Abstract

ABSTRACTRecent accessibility to biotechnology has given rise to ‘bio art’, an art form that operates within the process of life itself on a genetic or transgenic level. Works include Eduardo Kac's GFP Bunny (2000), a genetically modified fluorescent rabbit, and Marta de Menezes' manipulated butterflies (1999). Simultaneously, artists have begun to use dead animals in their work, with duo Snaebjornsdottir/Wilson tracing the cultural afterlife of stuffed polar bears (nanoq, 2004), and Andrea Roe creating automata from animal skin and motors (e.g. Seagull, 2004). These trends, ‘animal life’ and ‘animal death’ at first seem diametrically opposed; however, this article argues that they cannot be separated. Together, they represent a preoccupation with the appearance of animals in contemporary society.

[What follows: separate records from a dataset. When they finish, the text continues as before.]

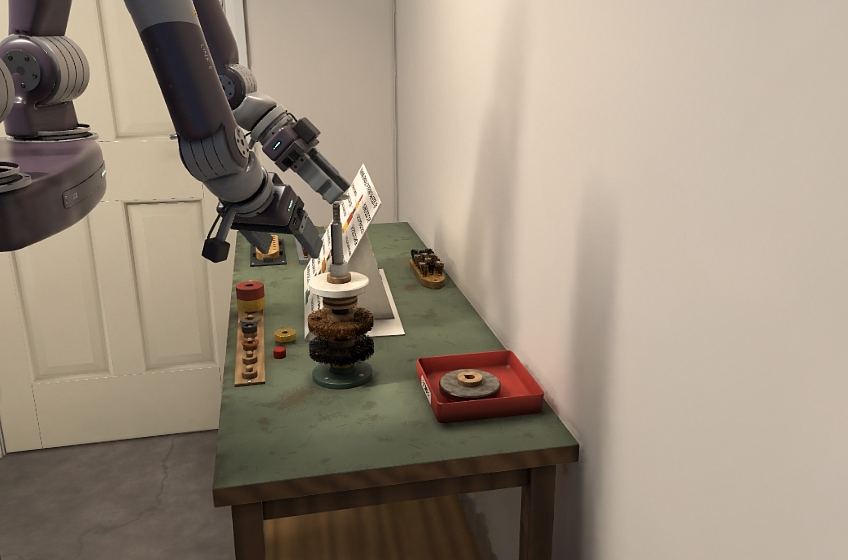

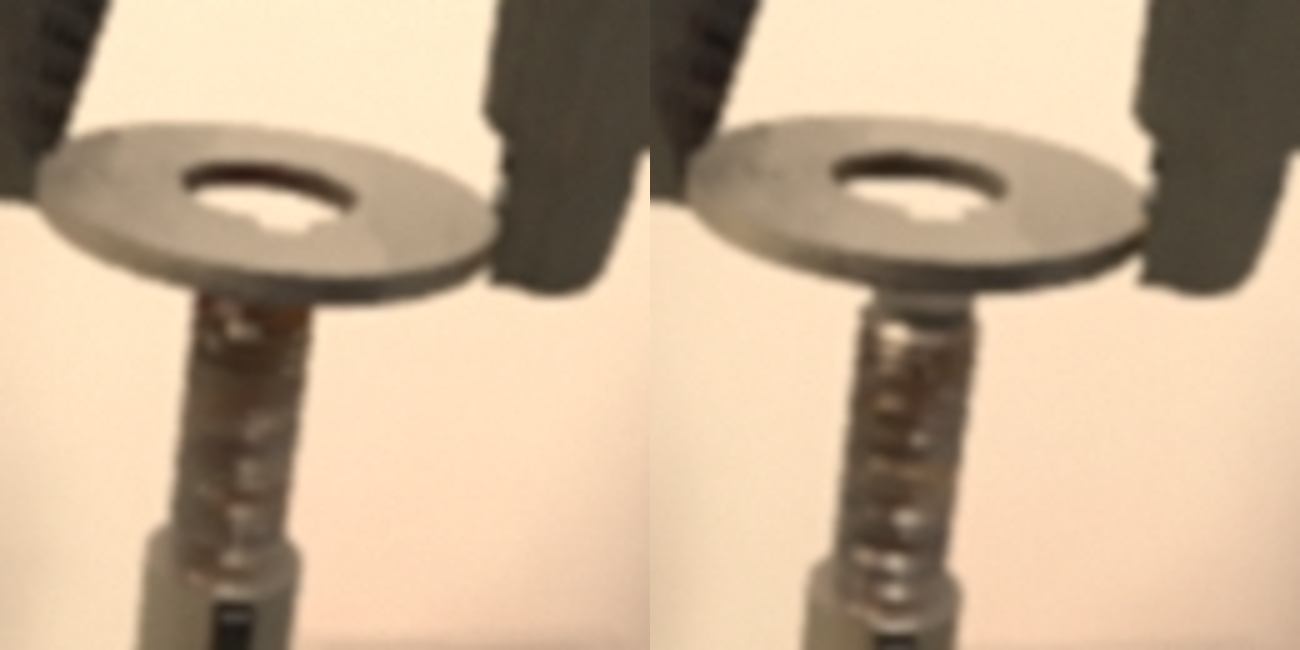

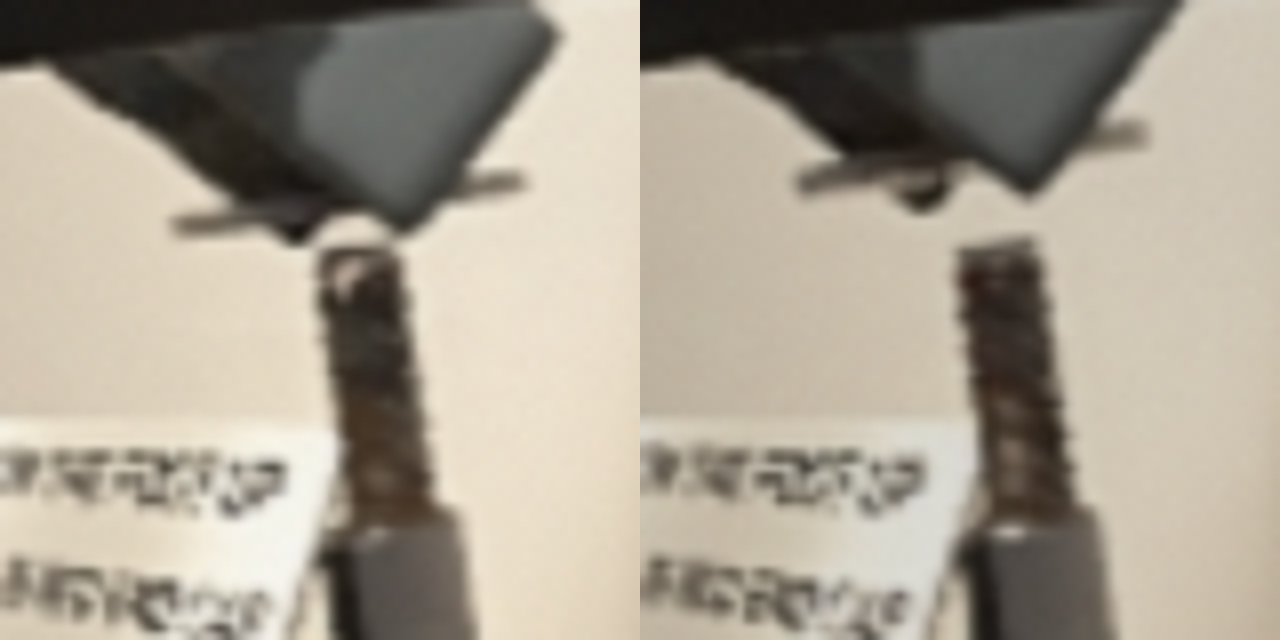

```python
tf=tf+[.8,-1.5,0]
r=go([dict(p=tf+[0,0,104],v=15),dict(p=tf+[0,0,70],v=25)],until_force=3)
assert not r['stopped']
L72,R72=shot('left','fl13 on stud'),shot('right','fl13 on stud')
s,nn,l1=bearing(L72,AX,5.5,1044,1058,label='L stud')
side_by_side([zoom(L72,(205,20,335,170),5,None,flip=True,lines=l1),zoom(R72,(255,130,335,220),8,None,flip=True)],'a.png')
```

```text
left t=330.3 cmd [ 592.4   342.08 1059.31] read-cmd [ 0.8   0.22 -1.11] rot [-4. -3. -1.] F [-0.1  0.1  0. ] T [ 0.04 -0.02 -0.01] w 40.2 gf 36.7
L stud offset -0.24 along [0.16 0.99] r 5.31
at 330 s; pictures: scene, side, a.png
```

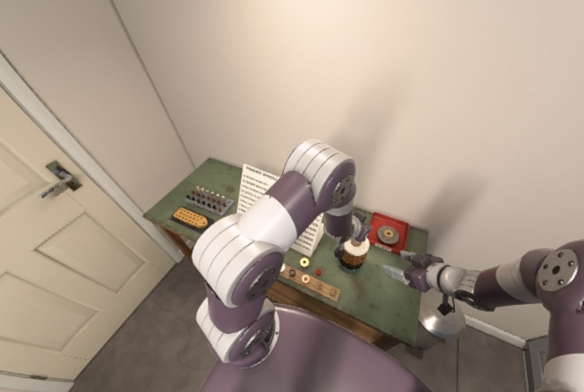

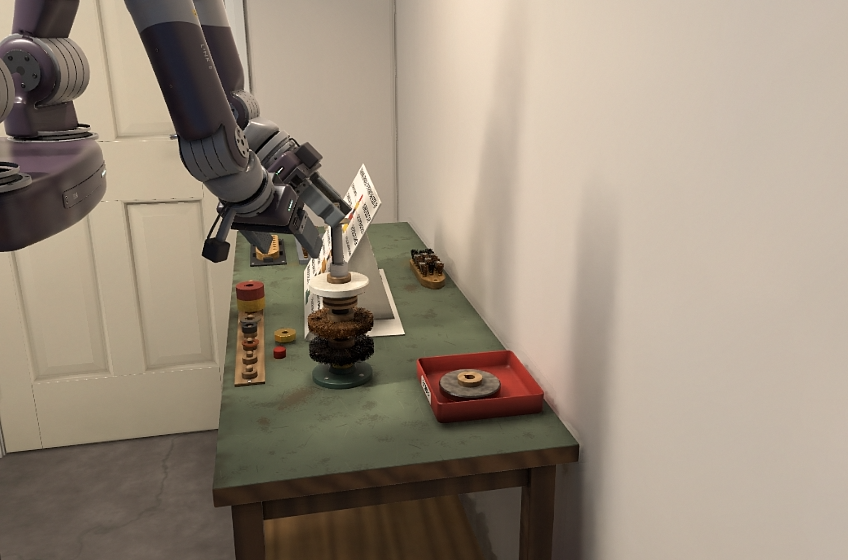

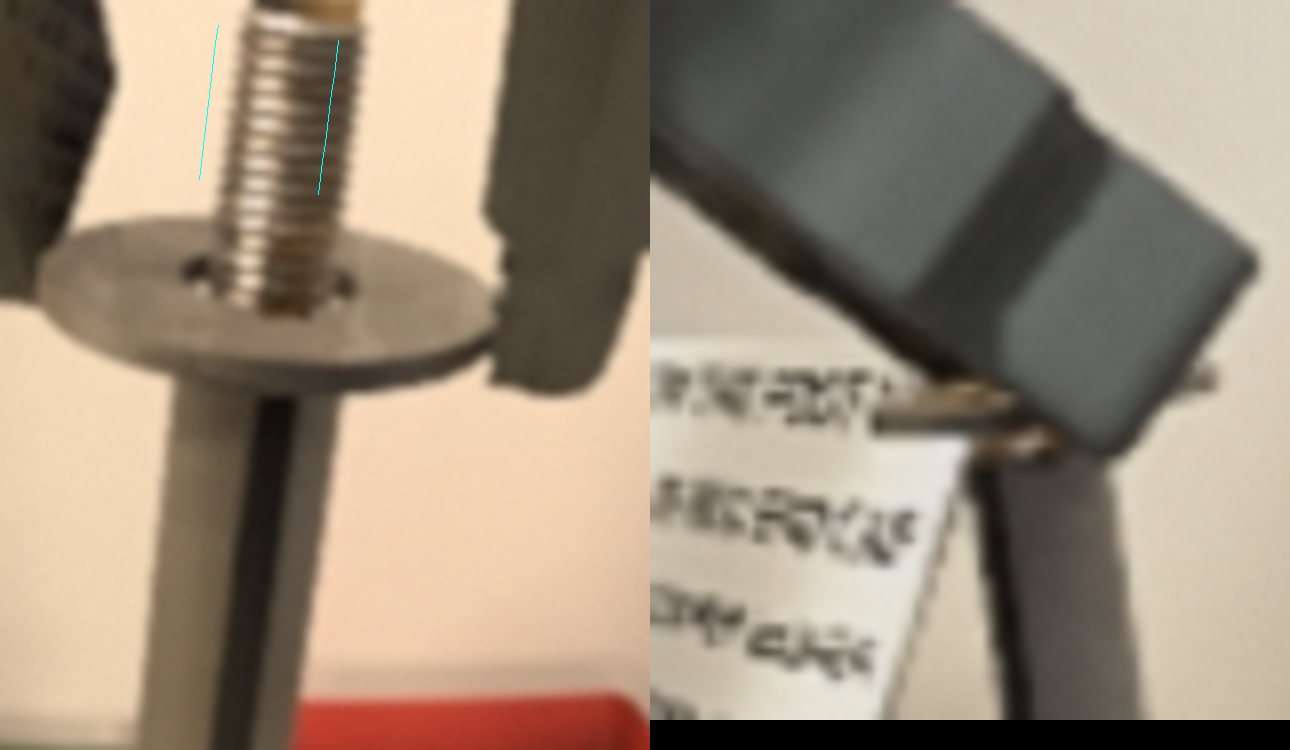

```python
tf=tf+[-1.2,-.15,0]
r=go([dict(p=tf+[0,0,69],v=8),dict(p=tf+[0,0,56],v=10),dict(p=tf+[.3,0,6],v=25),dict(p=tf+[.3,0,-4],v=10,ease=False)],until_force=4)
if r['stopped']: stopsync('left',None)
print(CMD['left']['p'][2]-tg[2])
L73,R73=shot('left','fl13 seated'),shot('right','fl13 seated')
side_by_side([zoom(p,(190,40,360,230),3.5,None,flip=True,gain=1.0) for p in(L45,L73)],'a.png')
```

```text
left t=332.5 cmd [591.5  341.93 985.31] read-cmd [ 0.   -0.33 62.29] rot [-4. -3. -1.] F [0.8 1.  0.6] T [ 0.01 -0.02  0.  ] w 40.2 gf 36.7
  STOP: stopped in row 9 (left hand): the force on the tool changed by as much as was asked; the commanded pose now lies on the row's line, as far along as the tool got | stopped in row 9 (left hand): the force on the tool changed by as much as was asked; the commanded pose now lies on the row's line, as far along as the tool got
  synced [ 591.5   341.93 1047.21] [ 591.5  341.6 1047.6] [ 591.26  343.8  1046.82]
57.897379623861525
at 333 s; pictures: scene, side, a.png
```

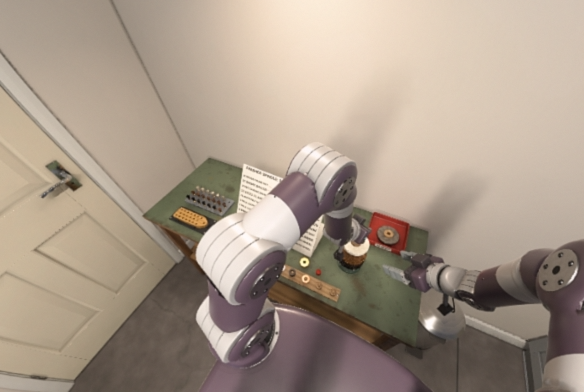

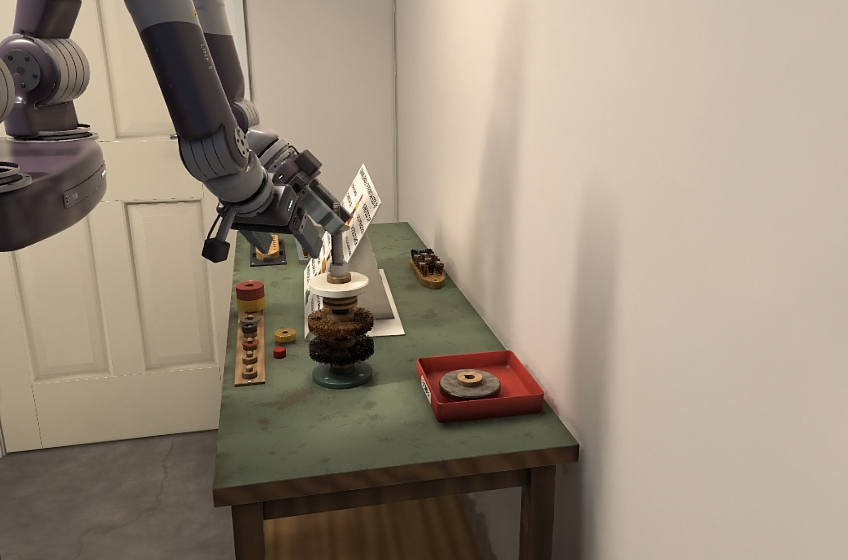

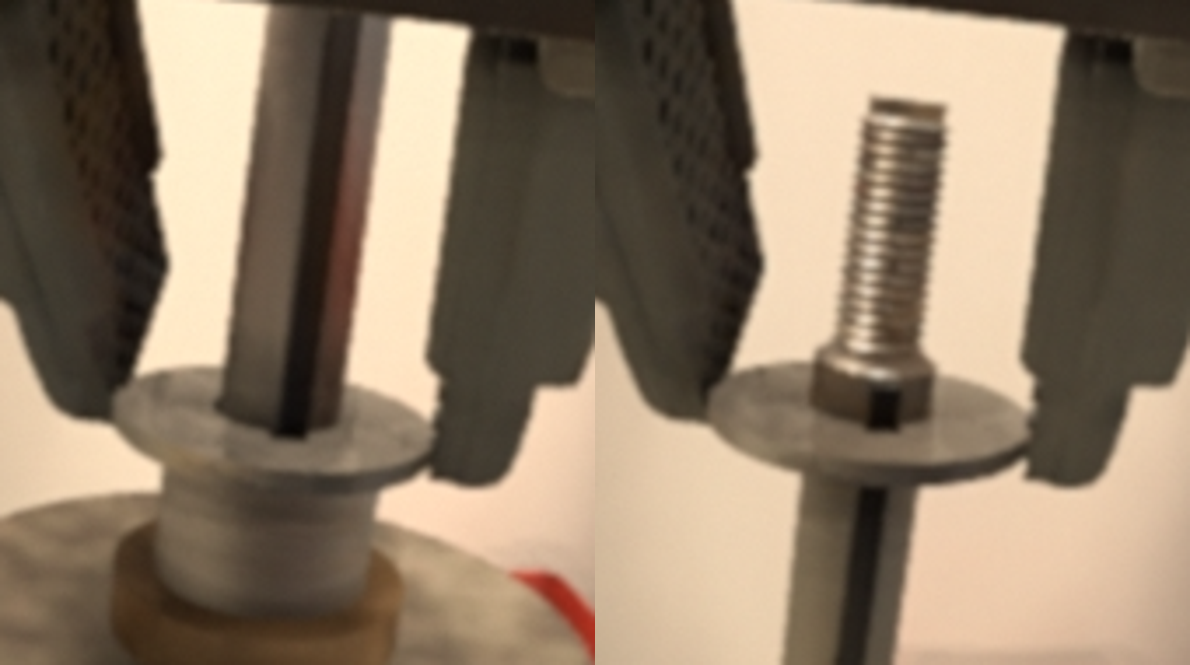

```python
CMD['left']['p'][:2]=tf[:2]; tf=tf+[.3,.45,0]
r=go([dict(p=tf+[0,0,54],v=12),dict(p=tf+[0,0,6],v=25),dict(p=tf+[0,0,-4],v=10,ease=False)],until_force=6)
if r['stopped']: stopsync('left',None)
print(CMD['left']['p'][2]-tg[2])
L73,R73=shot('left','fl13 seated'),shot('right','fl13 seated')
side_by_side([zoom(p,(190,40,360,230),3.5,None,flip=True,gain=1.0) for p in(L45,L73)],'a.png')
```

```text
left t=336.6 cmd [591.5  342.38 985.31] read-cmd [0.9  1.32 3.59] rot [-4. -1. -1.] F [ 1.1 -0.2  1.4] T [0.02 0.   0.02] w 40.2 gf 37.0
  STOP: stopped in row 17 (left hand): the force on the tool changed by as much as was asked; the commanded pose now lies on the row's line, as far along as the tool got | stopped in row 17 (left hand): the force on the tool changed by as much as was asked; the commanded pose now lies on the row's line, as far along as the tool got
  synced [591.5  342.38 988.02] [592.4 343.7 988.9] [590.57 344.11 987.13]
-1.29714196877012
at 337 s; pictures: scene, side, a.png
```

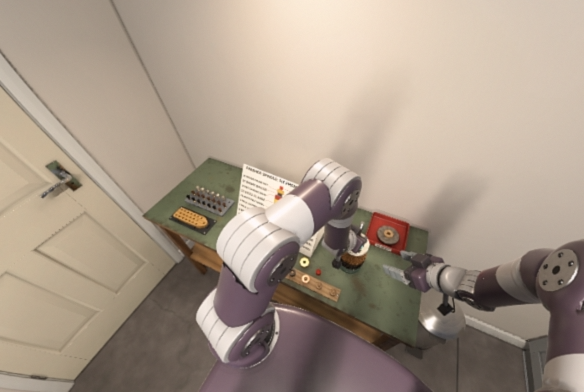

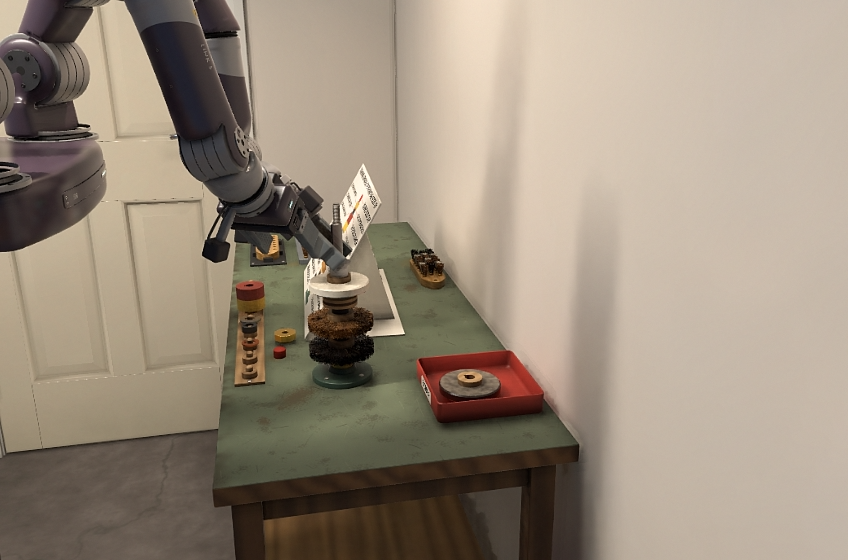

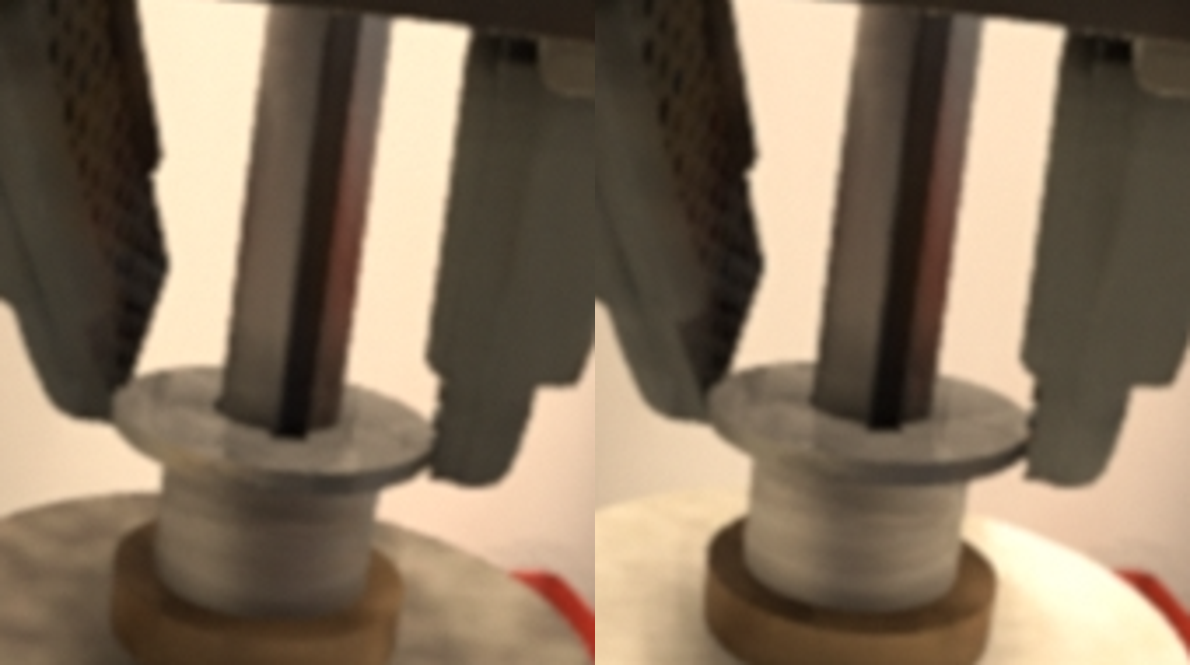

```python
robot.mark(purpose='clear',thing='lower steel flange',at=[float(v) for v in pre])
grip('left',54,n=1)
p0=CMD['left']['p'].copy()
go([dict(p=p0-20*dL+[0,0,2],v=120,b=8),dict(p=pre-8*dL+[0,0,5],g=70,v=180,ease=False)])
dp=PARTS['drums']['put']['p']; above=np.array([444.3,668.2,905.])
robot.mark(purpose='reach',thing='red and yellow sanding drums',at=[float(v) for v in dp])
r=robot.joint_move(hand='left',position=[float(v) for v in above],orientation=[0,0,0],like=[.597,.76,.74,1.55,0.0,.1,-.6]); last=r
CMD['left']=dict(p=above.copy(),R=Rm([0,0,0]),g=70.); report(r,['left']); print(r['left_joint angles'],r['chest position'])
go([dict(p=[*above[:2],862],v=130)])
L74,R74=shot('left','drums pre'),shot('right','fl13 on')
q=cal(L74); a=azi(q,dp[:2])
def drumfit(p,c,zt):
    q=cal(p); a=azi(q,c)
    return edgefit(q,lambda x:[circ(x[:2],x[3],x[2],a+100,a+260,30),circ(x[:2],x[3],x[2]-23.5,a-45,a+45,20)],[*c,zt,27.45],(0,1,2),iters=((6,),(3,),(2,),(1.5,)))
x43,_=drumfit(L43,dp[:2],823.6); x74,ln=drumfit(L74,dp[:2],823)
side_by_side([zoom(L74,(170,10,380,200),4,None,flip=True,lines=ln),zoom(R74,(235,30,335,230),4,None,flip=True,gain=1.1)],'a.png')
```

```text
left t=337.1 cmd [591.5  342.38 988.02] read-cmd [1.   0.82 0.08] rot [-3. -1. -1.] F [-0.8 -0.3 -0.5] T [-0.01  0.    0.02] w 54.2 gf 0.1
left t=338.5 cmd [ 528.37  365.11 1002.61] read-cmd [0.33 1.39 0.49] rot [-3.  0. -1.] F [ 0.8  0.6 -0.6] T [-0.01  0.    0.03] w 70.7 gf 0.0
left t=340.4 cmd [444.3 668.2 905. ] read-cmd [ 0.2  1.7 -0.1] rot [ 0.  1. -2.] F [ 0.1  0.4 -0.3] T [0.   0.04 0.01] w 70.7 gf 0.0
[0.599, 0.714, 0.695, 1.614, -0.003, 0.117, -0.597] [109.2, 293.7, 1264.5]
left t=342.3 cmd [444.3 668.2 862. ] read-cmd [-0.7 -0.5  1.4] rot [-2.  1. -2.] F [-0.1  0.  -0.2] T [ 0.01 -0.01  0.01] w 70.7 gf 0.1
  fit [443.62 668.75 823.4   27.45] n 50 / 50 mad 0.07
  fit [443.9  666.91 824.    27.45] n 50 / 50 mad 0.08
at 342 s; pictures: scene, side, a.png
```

Where bio art seemingly moves ‘beyond the surface’ to manipulate life, it also collapses the surface—depth distinction by working within the realm of appearances, i.e. it is the skin of Kac's rabbit that glows and the wing colouration of de Menezes’ butterflies that has been altered. The use of taxidermy in art similarly investigates appearances, with skin being a metaphor for the separation of human and non-human animals. Writing about objects rather than animals, Anzieu suggests that there is something pathological about the projection of skin onto non-human entities, about the need to reify those skins. It is a projection that stands, for him, as testament to the unfinished formation of human subjects who, in order to confirm the coherency of their subject-hood, must continually reaffirm their own skin-borders. This article examines the animalization of the skin-border, with skin — the use of skin, the showing of non-human animal skin — playing a vital role in the complex interrelation of zoe, ‘natural life’, and bios, ‘political life’, and addresses, more specifically, how these issues have been taken up by contemporary artists.